Omar Khadr (born 9/19/86) is a Canadian who has been imprisoned in Guantanamo in connection with the alleged killing of a US soldier during a battle in Afghanistan in 2002.  At the time of his capture by US forces, Khadr had been shot three times and was near death. Khadr was 15 at the time, a child soldier. He will be 22 in September. He has been detained in Gitmo for more than 6 years in essentially solitary confinement.  Today some video of his interrogation was released in Canada.

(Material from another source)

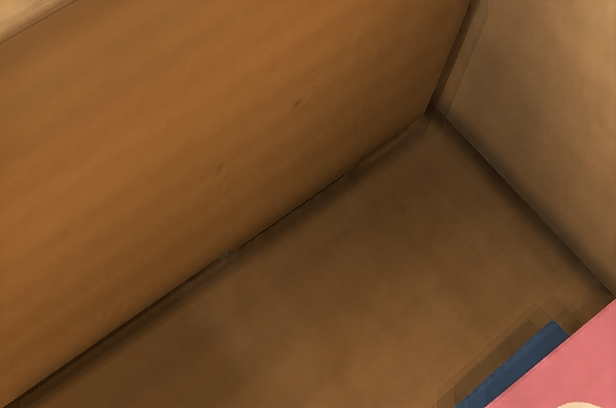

The video is here via BBC.  It is not of good quality, but the audio works.  It is revolting.

Please join me in Gitmo

The NY Times reports:

Video recordings released Tuesday showing interrogations of the only Canadian held at the Guantánamo Bay detention center in Cuba provided an unprecedented glimpse inside the compound.

The mood of the detainee, Omar Khadr, just 16 years old at the time of the interrogations, in February 2003, swings between calm and indifference to rage and grief in the recordings, which were released by his lawyers.

The video footage,… snip… shows Mr. Khadr pleading with a Canadian intelligence agent for help and, at one point, shows him displaying chest and back wounds that had still not healed months after his capture in Afghanistan.  …snip…

They show Mr. Khadr, who is accused of killing a United States soldier in Afghanistan during a battle in July 2002, being questioned by an unidentified member of the Canadian intelligence agency.

In all, about seven hours of recordings were given to Mr. Khadr’s lawyers, but the lawyers released a selection of only about 10 minutes of video recording on Tuesday.

Khadr has said he was abused by American interrogators both at Guantánamo Bay and in Afghanistan. With regard to the videos released today, Khadr apparently thought that the Canadian agent had come to help him.  Later, he realized that the agent was only there to extract information from him:

Much of the material released shows Mr. Khadr – who is wearing an orange uniform – sobbing and repeatedly saying, in a moan, “Help me, help me.”

In the interrogation, Mr. Khadr says he wants to return to Canada, but the agent suggests that the situation is so good in Cuba he might want to stay there himself.

“The weather’s nice,” the interrogator, whose face was electronically obscured, said. “No snow.”  …snip…

At one point, [Khadr] lifts his shirt to show the agent the wounds on his back and stomach that were still not healed.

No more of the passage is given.